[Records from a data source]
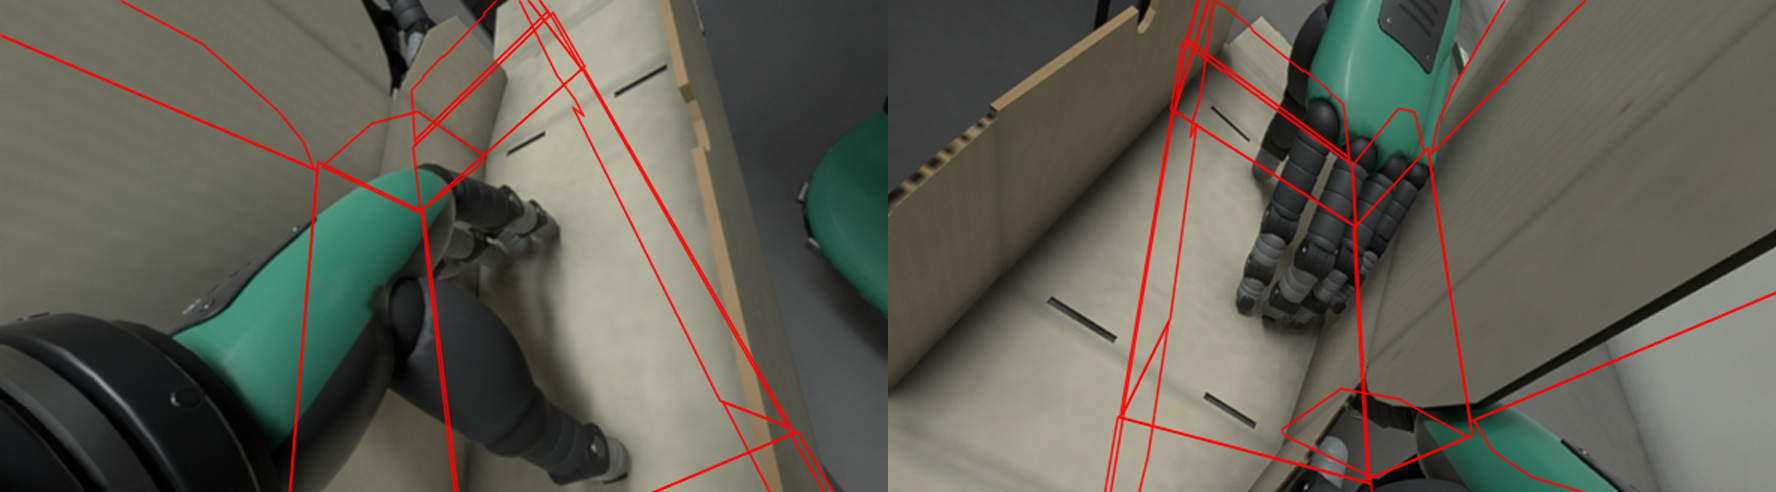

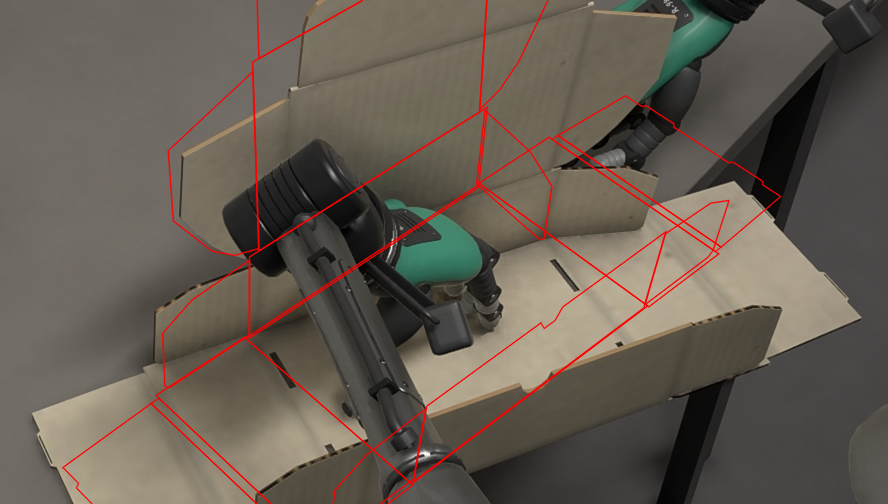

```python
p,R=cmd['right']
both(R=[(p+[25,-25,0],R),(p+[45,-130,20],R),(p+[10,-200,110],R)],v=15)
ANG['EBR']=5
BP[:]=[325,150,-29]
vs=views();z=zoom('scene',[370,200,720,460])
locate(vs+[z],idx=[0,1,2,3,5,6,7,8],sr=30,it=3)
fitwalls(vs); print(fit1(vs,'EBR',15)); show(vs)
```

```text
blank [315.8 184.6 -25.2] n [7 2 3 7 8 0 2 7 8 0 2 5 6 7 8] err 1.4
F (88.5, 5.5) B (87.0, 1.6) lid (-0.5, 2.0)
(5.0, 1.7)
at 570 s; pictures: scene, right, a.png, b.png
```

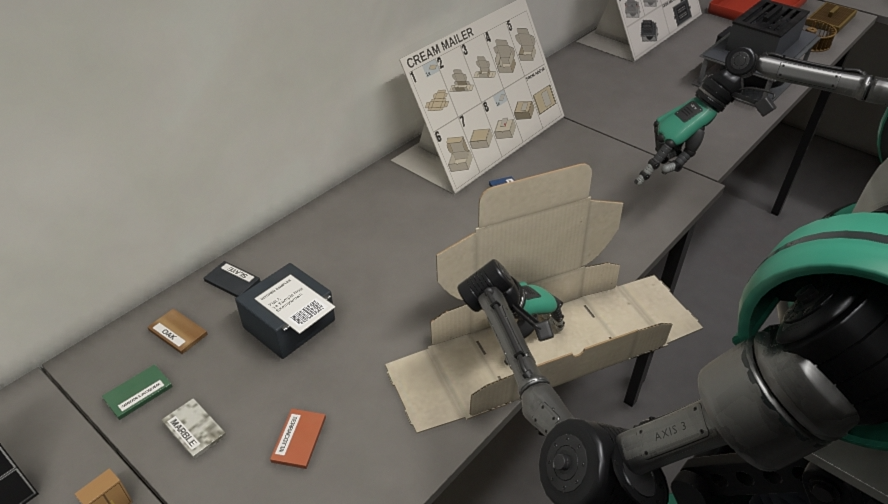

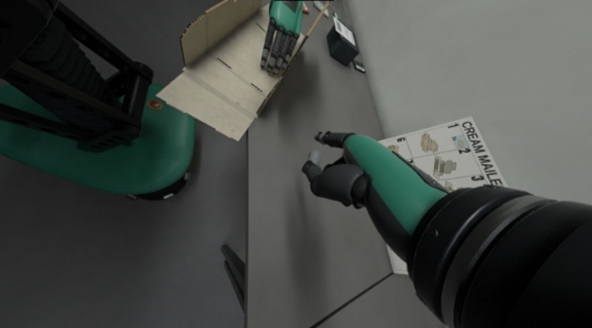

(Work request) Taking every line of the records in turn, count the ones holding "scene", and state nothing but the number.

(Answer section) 2